As the dominant actor within the Republican Party, as well as president of the United States, and with a revisionist attitude toward both roles, the new norms Trump creates are not solely contained within the United States. His reshaping of both these roles resonates globally and conservative parties worldwide are bandwagoning onto these new positions as operational norms. There is a cross-border homogenization of conservative identity politics, as conservative parties take less of a localized approach to their policymaking, and instead adopt wider “bullet-points” that create an international conservative solidarity. Due to the way information is now distributed globally, there is seemingly an incentive to fall in line with the grander proclamations and ideological shifts of the Trump administration, as these positions form the vanguard of a new global conservative culture.

This is why during the recent election in the state of Victoria, the Liberal Party inexplicably claimed it would shift Victoria’s trade office in Israel to Jerusalem, despite Tel Aviv being Israel’s economic hub. That the party used the slogan “Make Victoria Safe Again” also demonstrates how Trumpian norms are being internalized. These new conservative norms seem to have also influenced the Conservative Party of Canada, with it stating that the party will recognize Jerusalem as the Israeli capital should they win next year’s election. Brazil’s incoming far-right President Jair Bolsonaro now feels the path is clear for him to move Brazil’s embassy when he takes office, and Alternative for Germany politicians are attempting to push Berlin to do likewise.

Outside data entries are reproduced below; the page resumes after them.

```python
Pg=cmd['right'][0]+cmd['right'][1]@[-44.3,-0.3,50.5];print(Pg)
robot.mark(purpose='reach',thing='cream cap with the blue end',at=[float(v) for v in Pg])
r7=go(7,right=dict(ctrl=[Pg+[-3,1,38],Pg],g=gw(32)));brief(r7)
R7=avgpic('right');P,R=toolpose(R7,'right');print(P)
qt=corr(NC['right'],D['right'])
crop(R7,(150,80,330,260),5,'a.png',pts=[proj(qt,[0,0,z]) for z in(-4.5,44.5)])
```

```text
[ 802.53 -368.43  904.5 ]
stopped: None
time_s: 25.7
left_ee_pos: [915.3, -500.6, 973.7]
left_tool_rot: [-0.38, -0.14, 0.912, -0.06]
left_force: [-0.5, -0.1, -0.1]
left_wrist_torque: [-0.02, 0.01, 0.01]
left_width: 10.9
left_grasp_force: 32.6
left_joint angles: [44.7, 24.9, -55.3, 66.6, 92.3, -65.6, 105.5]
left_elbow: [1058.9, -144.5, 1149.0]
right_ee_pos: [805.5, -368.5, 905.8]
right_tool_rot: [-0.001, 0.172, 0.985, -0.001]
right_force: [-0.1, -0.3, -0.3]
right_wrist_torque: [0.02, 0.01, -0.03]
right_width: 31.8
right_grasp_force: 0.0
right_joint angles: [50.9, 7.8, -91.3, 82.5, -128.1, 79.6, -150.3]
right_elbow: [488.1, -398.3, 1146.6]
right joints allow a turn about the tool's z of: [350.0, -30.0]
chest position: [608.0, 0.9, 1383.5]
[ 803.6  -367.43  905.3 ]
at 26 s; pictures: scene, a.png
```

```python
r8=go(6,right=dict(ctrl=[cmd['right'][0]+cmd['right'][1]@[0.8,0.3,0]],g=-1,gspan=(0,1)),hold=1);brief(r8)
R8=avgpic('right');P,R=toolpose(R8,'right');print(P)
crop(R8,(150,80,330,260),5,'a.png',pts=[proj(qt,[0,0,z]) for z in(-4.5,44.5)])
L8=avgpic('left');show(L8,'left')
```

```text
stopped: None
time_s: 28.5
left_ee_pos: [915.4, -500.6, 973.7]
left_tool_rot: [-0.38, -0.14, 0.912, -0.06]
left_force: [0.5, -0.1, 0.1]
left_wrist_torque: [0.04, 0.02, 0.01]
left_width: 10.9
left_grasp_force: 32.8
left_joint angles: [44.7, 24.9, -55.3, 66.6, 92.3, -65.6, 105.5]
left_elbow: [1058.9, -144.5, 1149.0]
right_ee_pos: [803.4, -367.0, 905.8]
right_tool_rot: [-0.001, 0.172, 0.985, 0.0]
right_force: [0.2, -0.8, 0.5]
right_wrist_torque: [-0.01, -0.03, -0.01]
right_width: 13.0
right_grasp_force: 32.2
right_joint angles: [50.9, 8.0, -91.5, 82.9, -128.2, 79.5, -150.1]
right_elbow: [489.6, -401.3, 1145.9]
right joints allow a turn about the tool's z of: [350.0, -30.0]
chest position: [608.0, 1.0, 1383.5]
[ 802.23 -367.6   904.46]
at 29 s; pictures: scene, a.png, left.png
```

Yet what is most intriguing is the behavioral shift in the Liberal Party that this episode has highlighted. This behavior is not only threatening the national interest, but is a threat to the Liberal Party itself. Recent electoral events have indicated that the rewards that are being created for the Liberal Party on their social media accounts are being prioritized over the rewards at the ballot box. An incessant desire to signal to the in-group is taking precedence over both governing and winning elections. In this regard the merits of shifting the embassy in Israel don’t actually seem important. The position of the identity group is the defining element; the consequences are irrelevant.

What this means for Australia’s foreign policy is that it may be moving into a phase where it is no longer mostly above partisan politics. As the new norms being created in conservative politics continue to exert influence on the Liberal Party, the party may decide it needs to further use Australia’s foreign policy as part of its identity signaling. Come the election in May the public will undoubtedly send its own signal that this behavior is unacceptable, but whether or not the party can comprehend this is yet unknown.